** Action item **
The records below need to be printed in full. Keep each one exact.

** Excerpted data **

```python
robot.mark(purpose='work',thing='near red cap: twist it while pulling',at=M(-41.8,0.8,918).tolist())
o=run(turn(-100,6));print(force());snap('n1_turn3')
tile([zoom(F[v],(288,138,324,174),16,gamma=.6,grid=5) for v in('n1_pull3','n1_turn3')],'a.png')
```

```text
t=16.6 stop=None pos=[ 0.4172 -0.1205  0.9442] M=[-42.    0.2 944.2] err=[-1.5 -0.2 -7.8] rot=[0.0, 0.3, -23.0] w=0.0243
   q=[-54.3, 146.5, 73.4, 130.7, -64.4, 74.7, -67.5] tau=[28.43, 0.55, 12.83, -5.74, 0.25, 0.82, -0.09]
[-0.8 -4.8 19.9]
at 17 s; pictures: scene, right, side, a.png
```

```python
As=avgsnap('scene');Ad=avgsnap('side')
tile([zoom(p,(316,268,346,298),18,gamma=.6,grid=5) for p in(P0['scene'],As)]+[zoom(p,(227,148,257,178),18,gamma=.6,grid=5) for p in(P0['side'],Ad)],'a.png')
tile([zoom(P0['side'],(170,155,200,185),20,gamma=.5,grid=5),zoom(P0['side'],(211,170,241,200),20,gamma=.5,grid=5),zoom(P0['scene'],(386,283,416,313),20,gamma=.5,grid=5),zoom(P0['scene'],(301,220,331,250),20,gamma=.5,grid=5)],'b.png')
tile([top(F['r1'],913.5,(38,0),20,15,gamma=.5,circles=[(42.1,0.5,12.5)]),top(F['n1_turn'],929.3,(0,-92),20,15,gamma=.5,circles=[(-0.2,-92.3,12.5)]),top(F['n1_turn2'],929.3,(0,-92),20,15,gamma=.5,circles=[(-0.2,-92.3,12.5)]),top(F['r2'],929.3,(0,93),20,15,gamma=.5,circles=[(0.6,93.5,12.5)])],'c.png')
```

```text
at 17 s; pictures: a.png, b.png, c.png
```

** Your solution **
```python
robot.mark(purpose='work',thing='near red cap: twist it while pulling',at=M(-41.8,0.8,918).tolist())
o=run(turn(-100,6));print(force());snap('n1_turn3')
tile([zoom(F[v],(288,138,324,174),16,gamma=.6,grid=5) for v in('n1_pull3','n1_turn3')],'a.png')
```

```text
t=16.6 stop=None pos=[ 0.4172 -0.1205  0.9442] M=[-42.    0.2 944.2] err=[-1.5 -0.2 -7.8] rot=[0.0, 0.3, -23.0] w=0.0243
   q=[-54.3, 146.5, 73.4, 130.7, -64.4, 74.7, -67.5] tau=[28.43, 0.55, 12.83, -5.74, 0.25, 0.82, -0.09]
[-0.8 -4.8 19.9]
at 17 s; pictures: scene, right, side, a.png
```

```python
As=avgsnap('scene');Ad=avgsnap('side')
tile([zoom(p,(316,268,346,298),18,gamma=.6,grid=5) for p in(P0['scene'],As)]+[zoom(p,(227,148,257,178),18,gamma=.6,grid=5) for p in(P0['side'],Ad)],'a.png')
tile([zoom(P0['side'],(170,155,200,185),20,gamma=.5,grid=5),zoom(P0['side'],(211,170,241,200),20,gamma=.5,grid=5),zoom(P0['scene'],(386,283,416,313),20,gamma=.5,grid=5),zoom(P0['scene'],(301,220,331,250),20,gamma=.5,grid=5)],'b.png')
tile([top(F['r1'],913.5,(38,0),20,15,gamma=.5,circles=[(42.1,0.5,12.5)]),top(F['n1_turn'],929.3,(0,-92),20,15,gamma=.5,circles=[(-0.2,-92.3,12.5)]),top(F['n1_turn2'],929.3,(0,-92),20,15,gamma=.5,circles=[(-0.2,-92.3,12.5)]),top(F['r2'],929.3,(0,93),20,15,gamma=.5,circles=[(0.6,93.5,12.5)])],'c.png')
```

```text
at 17 s; pictures: a.png, b.png, c.png
```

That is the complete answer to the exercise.